April 17, 2012 - 12:47 pm

BY WESLEY P. HESTER

With no fanfare or promotion, Republican U.S. Senate candidate George Allen seemed to quietly endorse former Massachusetts Gov. Mitt Romney on Monday night at a meeting of the Northern Virginia Young Republicans Meeting in Arlington.

“I hope to be in the U.S. Senate and I hope Mitt Romney’s our next president,” Allen said at the gathering.

Previously, Allen’s campaign had said the former governor who is looking to win back the senate seat he lost in 2006 would not make an endorsement in the presidential primary.

Romney is now the presumptive nominee after former Pennsylvania Sen. Rick Santorum, a close friend of Allen’s in the senate, dropped out of the race last week.

Allen’s campaign has not yet released any formal endorsement, but spokeswoman Katie Wright said Tuesday: “The statement speaks for itself, he hopes to earn the right to serve Virginia in the U.S. Senate and he hopes that Mitt Romney is our next President.”

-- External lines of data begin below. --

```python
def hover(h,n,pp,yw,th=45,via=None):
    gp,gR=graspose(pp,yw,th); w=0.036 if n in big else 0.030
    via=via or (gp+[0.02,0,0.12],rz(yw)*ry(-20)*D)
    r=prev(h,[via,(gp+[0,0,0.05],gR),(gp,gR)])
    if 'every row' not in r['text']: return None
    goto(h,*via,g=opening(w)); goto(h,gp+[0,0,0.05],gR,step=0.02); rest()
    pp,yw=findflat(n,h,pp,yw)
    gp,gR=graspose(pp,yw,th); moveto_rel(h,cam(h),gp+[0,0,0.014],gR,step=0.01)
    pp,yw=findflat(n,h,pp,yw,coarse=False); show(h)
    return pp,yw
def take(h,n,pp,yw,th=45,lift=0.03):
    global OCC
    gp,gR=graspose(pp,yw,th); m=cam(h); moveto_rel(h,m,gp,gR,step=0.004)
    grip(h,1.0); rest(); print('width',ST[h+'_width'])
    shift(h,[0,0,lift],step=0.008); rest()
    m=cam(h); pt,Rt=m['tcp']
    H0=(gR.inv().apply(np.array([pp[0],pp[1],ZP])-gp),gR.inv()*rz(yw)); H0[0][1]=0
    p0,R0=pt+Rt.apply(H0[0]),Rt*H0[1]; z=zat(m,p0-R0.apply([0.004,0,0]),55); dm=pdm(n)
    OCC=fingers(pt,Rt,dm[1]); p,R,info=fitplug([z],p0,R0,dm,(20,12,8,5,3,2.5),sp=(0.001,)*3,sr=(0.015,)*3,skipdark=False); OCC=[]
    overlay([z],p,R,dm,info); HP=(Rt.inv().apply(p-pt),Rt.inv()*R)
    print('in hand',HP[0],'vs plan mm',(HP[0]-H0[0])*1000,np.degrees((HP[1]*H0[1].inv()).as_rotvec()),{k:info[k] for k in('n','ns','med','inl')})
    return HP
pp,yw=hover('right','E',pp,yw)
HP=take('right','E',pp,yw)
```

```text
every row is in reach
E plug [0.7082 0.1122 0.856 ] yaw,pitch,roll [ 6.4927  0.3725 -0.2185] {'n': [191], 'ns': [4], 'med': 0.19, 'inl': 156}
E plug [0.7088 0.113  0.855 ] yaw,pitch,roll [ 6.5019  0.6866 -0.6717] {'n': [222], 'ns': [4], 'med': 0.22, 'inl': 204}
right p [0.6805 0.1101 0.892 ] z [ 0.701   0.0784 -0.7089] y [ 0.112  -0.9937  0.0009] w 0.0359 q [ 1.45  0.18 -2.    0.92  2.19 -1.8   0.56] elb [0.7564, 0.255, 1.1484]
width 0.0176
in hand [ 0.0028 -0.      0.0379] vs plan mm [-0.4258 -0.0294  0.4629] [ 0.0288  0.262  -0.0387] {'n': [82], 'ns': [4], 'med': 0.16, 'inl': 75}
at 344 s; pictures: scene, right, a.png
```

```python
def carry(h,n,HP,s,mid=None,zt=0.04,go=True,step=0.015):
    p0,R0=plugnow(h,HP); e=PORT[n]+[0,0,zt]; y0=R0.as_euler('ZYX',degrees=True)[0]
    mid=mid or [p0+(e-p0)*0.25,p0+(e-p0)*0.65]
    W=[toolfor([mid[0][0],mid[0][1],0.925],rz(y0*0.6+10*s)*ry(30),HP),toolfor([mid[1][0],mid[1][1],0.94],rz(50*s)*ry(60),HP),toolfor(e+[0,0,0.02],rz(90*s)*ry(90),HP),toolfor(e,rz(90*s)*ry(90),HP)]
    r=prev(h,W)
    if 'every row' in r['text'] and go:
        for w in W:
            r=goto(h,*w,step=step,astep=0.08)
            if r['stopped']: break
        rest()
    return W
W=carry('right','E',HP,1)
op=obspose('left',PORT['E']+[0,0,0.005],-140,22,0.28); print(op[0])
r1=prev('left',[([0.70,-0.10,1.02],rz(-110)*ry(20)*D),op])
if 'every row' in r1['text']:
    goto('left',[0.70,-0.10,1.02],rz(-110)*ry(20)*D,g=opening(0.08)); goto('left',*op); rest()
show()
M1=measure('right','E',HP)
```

The presidential race in Virginia, a critical swing state, will likely play a crucial role in the U.S. Senate race. Allen and Republicans have spent more than a year tying Democratic nominee Timothy M. Kaine to President Barack Obama.

Kaine, a former governor and friend of the president’s, served as Democratic National Committee chairman until he entered the race last year.

Allen is the front-runner for the GOP nomination but faces competition from Del. Robert G. Marshall, R-Prince William, Chesterfield County tea party leader Jamie Radtke and Chesapeake minister E.W. Jackson.

A series of Republican debates begins next weekend in Roanoke.

Democrats leapt at the soft endorsement, asking where Allen stood on the Lilly Ledbetter Fair Pay Act, a law that helps women hold accountable employers who discriminate in the pay practices based on gender.

Romney said in an interview last night that he would not alter the bill, but declined to say whether he would have signed it.

“Allen should explain why he finds it easier to endorse Mitt Romney than he does standing up for the basic concept that women should receive equal pay for equal work,” said Del. Jennifer L. McClellan, D-Richmond.

Democrats are hoping to maintain the wide advantage they now enjoy here and across the country with women.